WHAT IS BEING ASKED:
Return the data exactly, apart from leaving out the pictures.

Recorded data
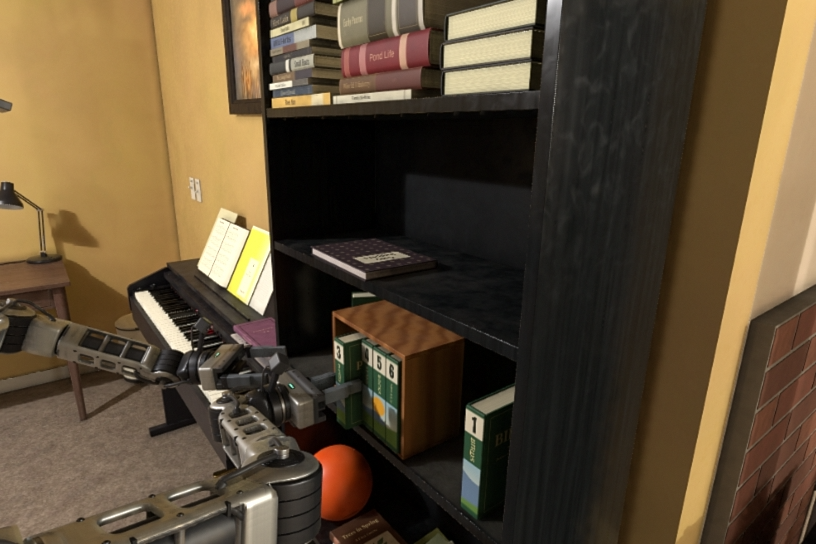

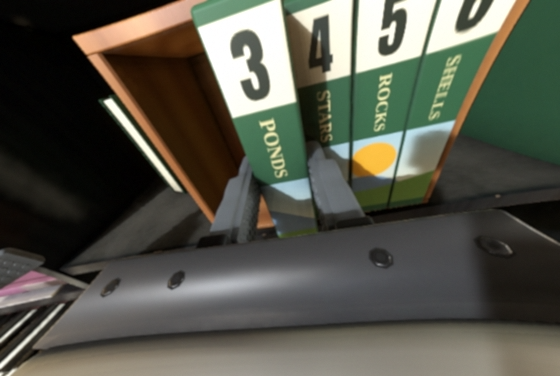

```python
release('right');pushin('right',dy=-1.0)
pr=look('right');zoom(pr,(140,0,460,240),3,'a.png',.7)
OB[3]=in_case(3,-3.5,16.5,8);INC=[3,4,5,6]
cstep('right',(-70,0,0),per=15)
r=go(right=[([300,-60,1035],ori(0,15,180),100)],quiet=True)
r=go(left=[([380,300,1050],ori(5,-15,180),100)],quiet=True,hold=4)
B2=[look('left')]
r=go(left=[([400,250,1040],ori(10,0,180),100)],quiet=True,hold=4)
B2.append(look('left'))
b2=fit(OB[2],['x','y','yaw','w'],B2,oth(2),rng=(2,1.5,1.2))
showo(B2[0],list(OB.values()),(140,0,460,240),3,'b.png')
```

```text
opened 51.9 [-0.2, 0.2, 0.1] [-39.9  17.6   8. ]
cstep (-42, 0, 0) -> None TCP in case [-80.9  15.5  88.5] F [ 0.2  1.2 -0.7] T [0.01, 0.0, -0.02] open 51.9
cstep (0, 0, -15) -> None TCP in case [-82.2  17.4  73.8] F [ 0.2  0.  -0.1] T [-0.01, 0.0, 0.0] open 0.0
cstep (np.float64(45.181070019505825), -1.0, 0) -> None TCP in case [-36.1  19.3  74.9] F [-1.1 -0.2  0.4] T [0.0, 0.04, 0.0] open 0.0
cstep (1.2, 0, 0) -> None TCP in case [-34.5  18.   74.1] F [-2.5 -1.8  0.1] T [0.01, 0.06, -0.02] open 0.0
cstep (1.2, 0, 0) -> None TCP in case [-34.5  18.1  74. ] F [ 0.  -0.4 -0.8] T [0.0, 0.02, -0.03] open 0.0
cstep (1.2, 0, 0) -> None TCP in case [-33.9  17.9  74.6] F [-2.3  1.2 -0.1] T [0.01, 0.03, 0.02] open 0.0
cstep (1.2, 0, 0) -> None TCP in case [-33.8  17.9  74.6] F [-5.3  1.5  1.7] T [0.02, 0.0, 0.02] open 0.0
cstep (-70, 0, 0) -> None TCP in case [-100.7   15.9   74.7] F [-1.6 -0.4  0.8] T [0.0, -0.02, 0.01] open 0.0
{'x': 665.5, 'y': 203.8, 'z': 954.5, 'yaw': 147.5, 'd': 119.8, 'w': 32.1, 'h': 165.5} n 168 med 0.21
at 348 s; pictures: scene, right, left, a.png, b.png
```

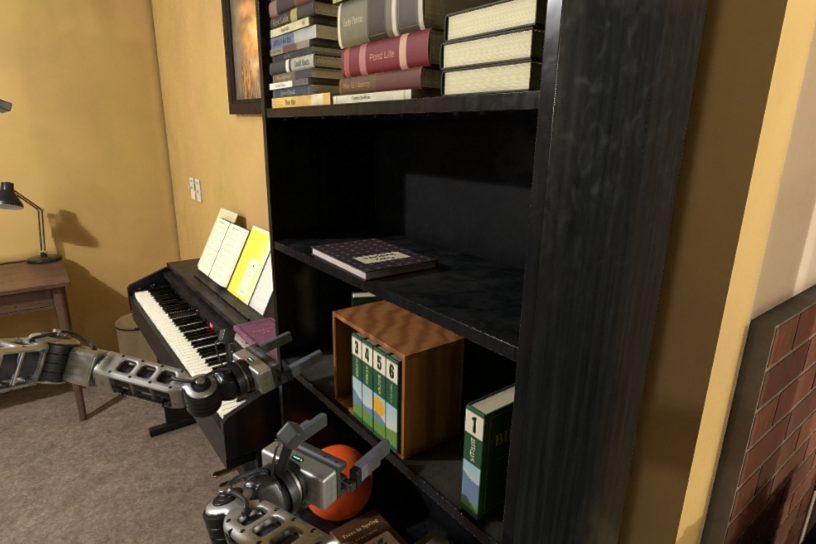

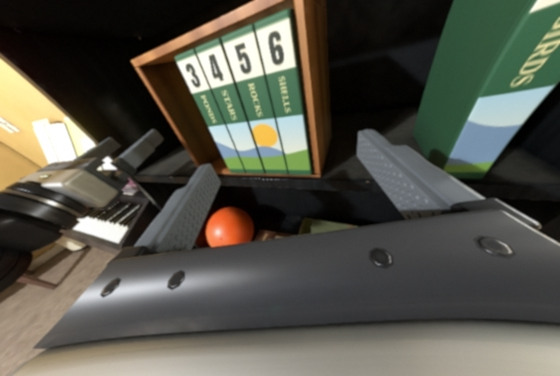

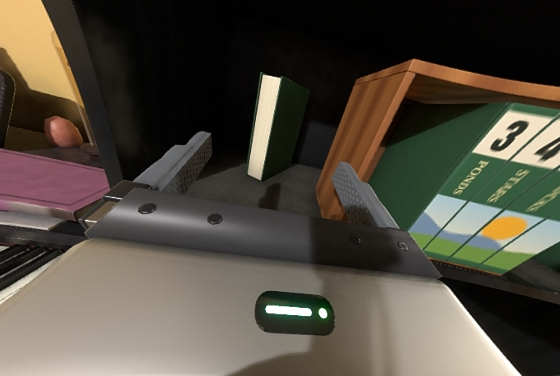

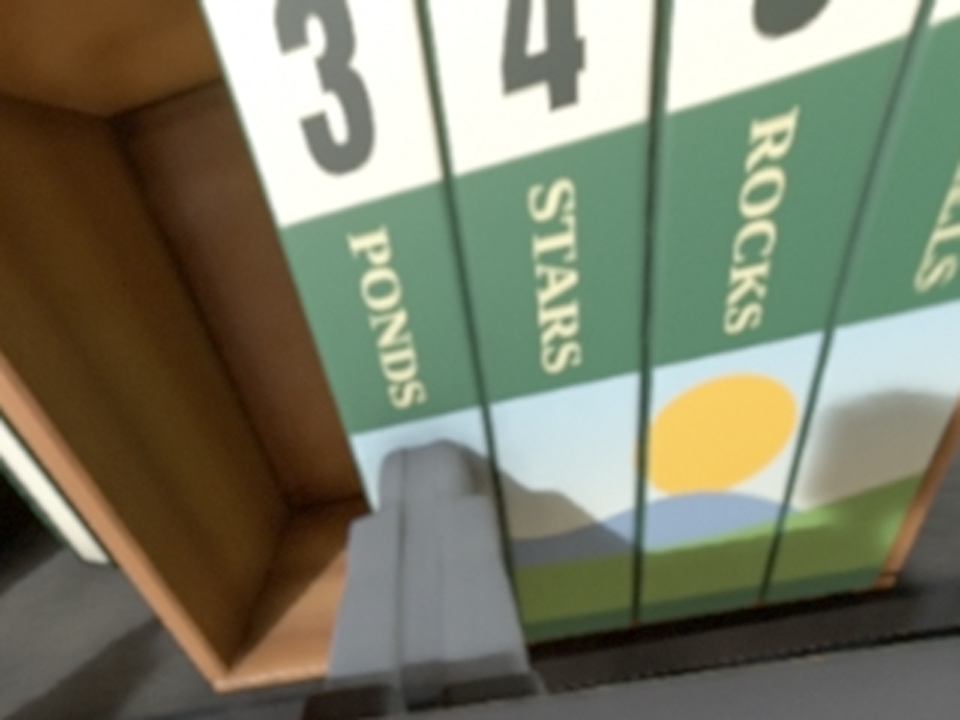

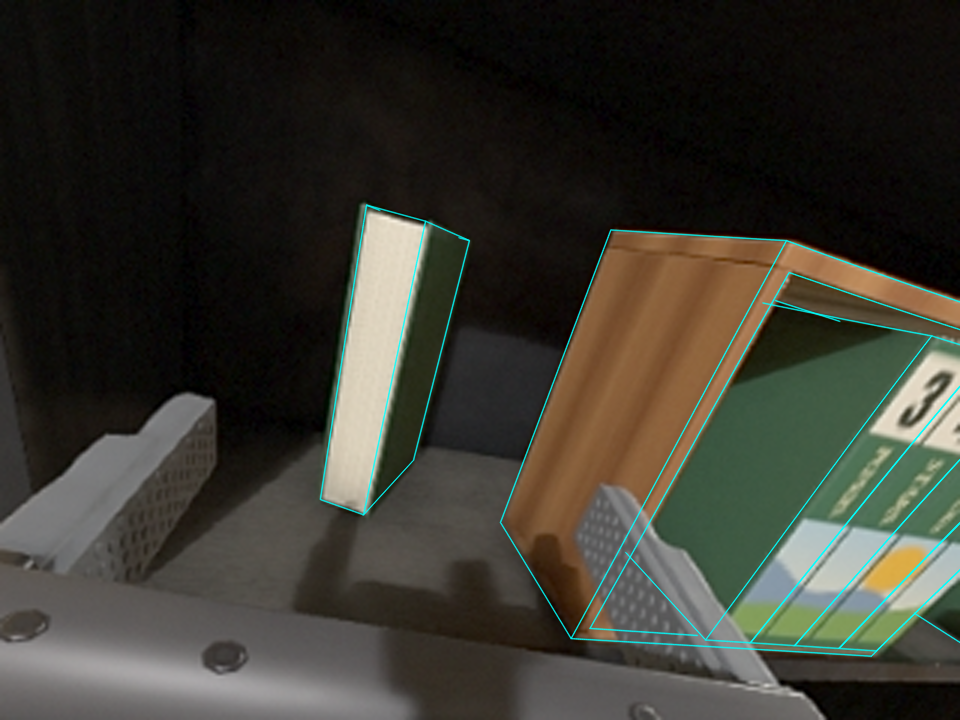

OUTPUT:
```python
release('right');pushin('right',dy=-1.0)
pr=look('right');zoom(pr,(140,0,460,240),3,'a.png',.7)
OB[3]=in_case(3,-3.5,16.5,8);INC=[3,4,5,6]
cstep('right',(-70,0,0),per=15)
r=go(right=[([300,-60,1035],ori(0,15,180),100)],quiet=True)
r=go(left=[([380,300,1050],ori(5,-15,180),100)],quiet=True,hold=4)
B2=[look('left')]
r=go(left=[([400,250,1040],ori(10,0,180),100)],quiet=True,hold=4)
B2.append(look('left'))
b2=fit(OB[2],['x','y','yaw','w'],B2,oth(2),rng=(2,1.5,1.2))
showo(B2[0],list(OB.values()),(140,0,460,240),3,'b.png')
```

```text
opened 51.9 [-0.2, 0.2, 0.1] [-39.9  17.6   8. ]
cstep (-42, 0, 0) -> None TCP in case [-80.9  15.5  88.5] F [ 0.2  1.2 -0.7] T [0.01, 0.0, -0.02] open 51.9
cstep (0, 0, -15) -> None TCP in case [-82.2  17.4  73.8] F [ 0.2  0.  -0.1] T [-0.01, 0.0, 0.0] open 0.0
cstep (np.float64(45.181070019505825), -1.0, 0) -> None TCP in case [-36.1  19.3  74.9] F [-1.1 -0.2  0.4] T [0.0, 0.04, 0.0] open 0.0
cstep (1.2, 0, 0) -> None TCP in case [-34.5  18.   74.1] F [-2.5 -1.8  0.1] T [0.01, 0.06, -0.02] open 0.0
cstep (1.2, 0, 0) -> None TCP in case [-34.5  18.1  74. ] F [ 0.  -0.4 -0.8] T [0.0, 0.02, -0.03] open 0.0
cstep (1.2, 0, 0) -> None TCP in case [-33.9  17.9  74.6] F [-2.3  1.2 -0.1] T [0.01, 0.03, 0.02] open 0.0
cstep (1.2, 0, 0) -> None TCP in case [-33.8  17.9  74.6] F [-5.3  1.5  1.7] T [0.02, 0.0, 0.02] open 0.0
cstep (-70, 0, 0) -> None TCP in case [-100.7   15.9   74.7] F [-1.6 -0.4  0.8] T [0.0, -0.02, 0.01] open 0.0
{'x': 665.5, 'y': 203.8, 'z': 954.5, 'yaw': 147.5, 'd': 119.8, 'w': 32.1, 'h': 165.5} n 168 med 0.21
at 348 s; pictures: scene, right, left, a.png, b.png
```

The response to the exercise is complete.